Member of Parliament for Laurier
- In office 1949–1957
- Preceded by: Ernest Bertrand
- Succeeded by: Lionel Chevrier

Senator for Repentigny, Quebec
- In office 25 April 1957 – 5 November 1976
- Appointed by: Louis St. Laurent
- Preceded by: Pamphile Réal Du Tremblay
- Succeeded by: Pietro Rizzuto

Personal details
- Born: 9 August 1896 Montreal, Quebec, Canada
- Died: 13 January 1979 (aged 82)
- Party: Liberal
- Spouse(s): Rosina Bélair (m. 17 June 1918)
- Profession: industrialist

= J.-Eugène Lefrançois =

Canadian liberal party politician

J.-Eugène Lefrançois (9 August 1896 – 13 January 1979) was a Liberal party member of the House of Commons of Canada and the Senate.
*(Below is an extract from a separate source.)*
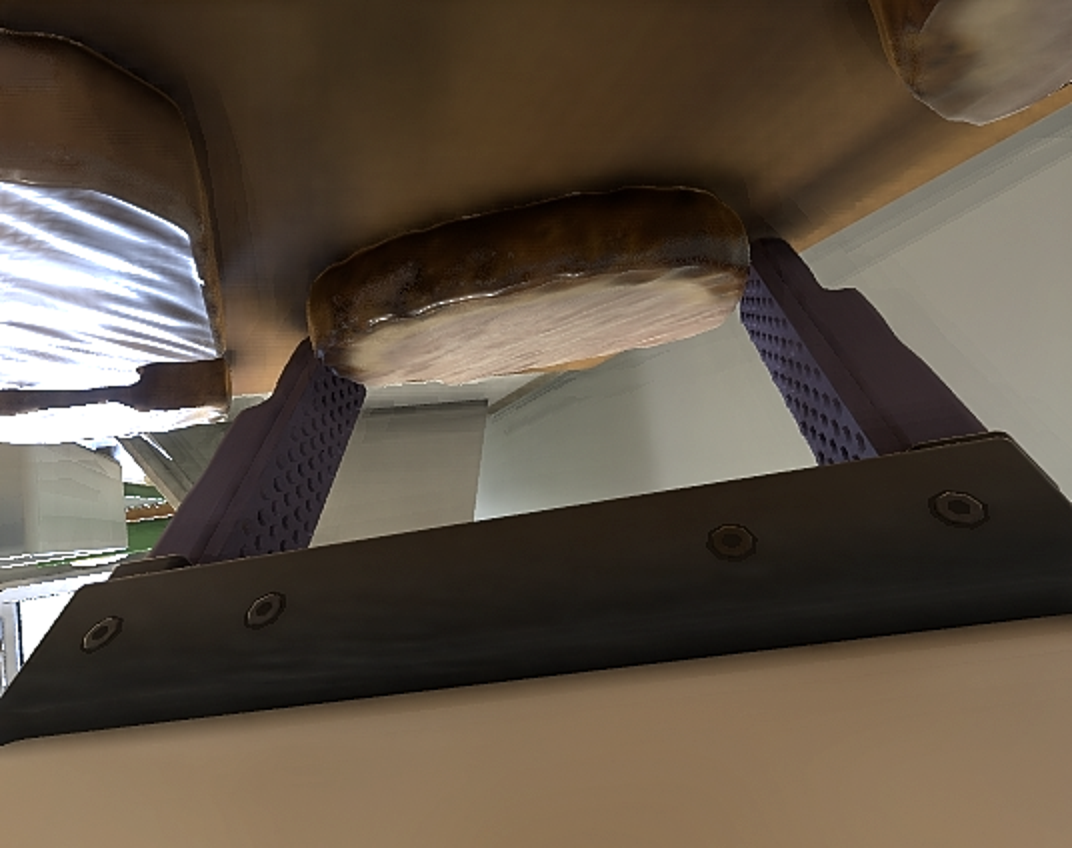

He was born in Montreal, Quebec and became an industrialist by career.

In 1936, Lefrançois made an unsuccessful attempt to win a seat in the Legislative Assembly of Quebec.
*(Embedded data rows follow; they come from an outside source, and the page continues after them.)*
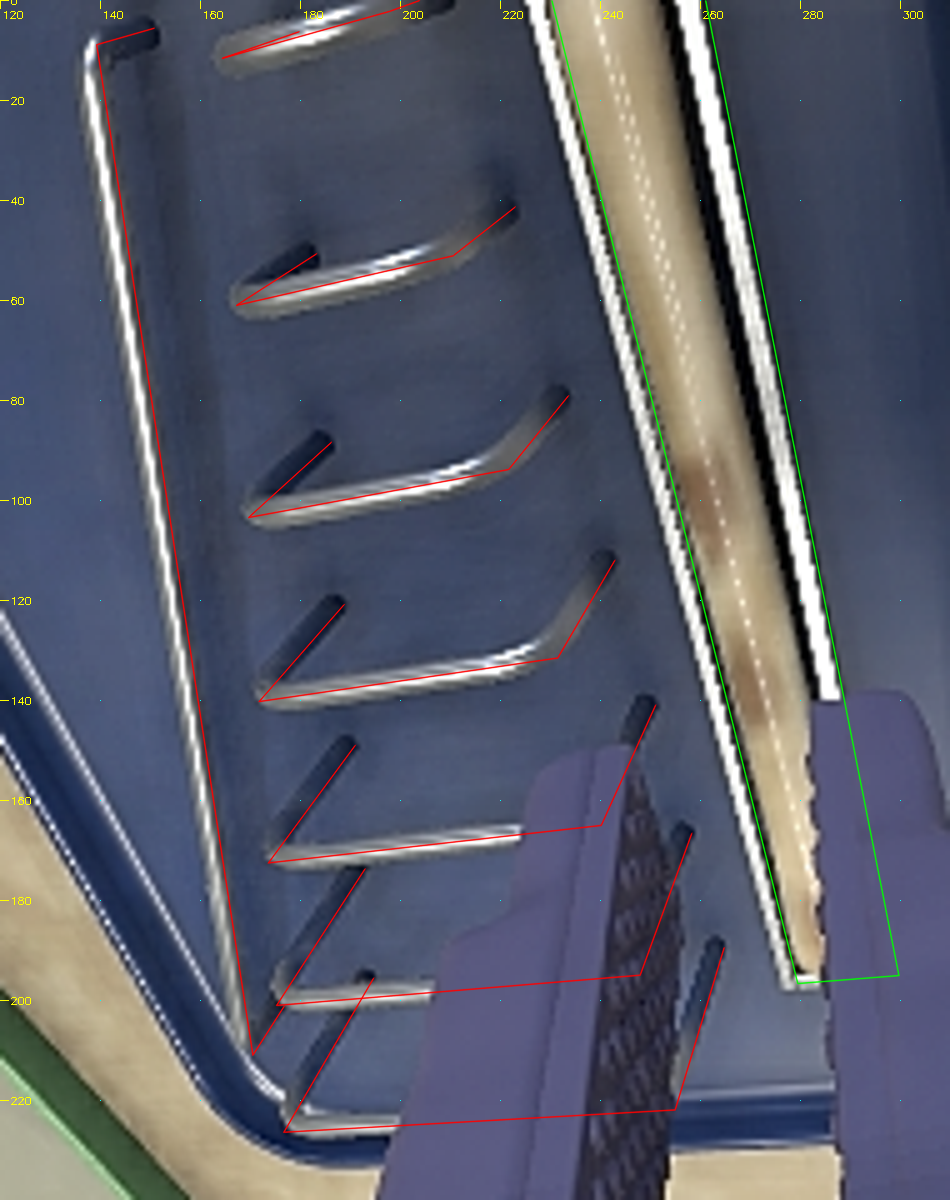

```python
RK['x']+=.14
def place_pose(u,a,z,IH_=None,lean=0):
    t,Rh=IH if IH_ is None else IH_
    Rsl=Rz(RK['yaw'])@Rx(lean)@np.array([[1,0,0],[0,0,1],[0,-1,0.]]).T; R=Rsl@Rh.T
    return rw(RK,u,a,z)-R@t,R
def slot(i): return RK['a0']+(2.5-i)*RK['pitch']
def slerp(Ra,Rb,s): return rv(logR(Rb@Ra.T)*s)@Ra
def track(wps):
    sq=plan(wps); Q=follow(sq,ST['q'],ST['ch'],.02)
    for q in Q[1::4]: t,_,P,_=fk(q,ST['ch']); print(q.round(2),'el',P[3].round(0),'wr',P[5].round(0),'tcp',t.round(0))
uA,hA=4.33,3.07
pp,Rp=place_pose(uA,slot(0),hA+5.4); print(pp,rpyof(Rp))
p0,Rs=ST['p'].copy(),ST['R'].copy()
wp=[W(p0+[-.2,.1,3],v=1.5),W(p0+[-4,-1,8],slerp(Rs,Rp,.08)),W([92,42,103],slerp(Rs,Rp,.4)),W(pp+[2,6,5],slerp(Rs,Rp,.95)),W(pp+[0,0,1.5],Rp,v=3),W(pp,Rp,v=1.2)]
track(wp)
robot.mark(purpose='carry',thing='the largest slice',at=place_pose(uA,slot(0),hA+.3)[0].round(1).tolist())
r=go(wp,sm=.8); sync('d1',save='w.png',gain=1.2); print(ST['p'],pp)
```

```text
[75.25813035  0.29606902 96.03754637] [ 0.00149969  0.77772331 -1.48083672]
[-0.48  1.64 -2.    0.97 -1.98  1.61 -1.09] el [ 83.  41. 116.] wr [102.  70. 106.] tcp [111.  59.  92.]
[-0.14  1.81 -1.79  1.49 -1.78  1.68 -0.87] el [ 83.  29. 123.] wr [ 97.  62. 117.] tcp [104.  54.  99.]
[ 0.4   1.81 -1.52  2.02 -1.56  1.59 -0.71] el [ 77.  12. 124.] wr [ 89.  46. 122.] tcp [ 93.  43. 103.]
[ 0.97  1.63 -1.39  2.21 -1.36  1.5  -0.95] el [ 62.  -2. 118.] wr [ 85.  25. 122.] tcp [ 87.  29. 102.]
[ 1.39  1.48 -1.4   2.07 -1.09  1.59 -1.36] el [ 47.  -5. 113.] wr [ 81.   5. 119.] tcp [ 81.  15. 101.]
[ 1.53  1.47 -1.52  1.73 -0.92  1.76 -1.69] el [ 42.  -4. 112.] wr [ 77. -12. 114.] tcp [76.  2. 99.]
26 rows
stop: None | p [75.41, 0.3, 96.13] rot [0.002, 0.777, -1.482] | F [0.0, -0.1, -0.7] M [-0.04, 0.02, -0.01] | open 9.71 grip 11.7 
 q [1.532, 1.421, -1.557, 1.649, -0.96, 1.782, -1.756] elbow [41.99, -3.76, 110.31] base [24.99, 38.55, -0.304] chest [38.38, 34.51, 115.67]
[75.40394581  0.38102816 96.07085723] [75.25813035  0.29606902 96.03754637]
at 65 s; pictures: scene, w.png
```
He was first elected to Parliament at the Laurier riding in the 1949 general election and re-elected for a second term in 1953. In April 1957, as he completed his House of Commons term in the 22nd Canadian Parliament, Lefrançois was appointed to the Senate under Quebec's Repentigny constituency where he remained until 5 November 1976.

Lefrançois died on 13 January 1979 aged 82, survived by his wife Rosina, a son and a daughter.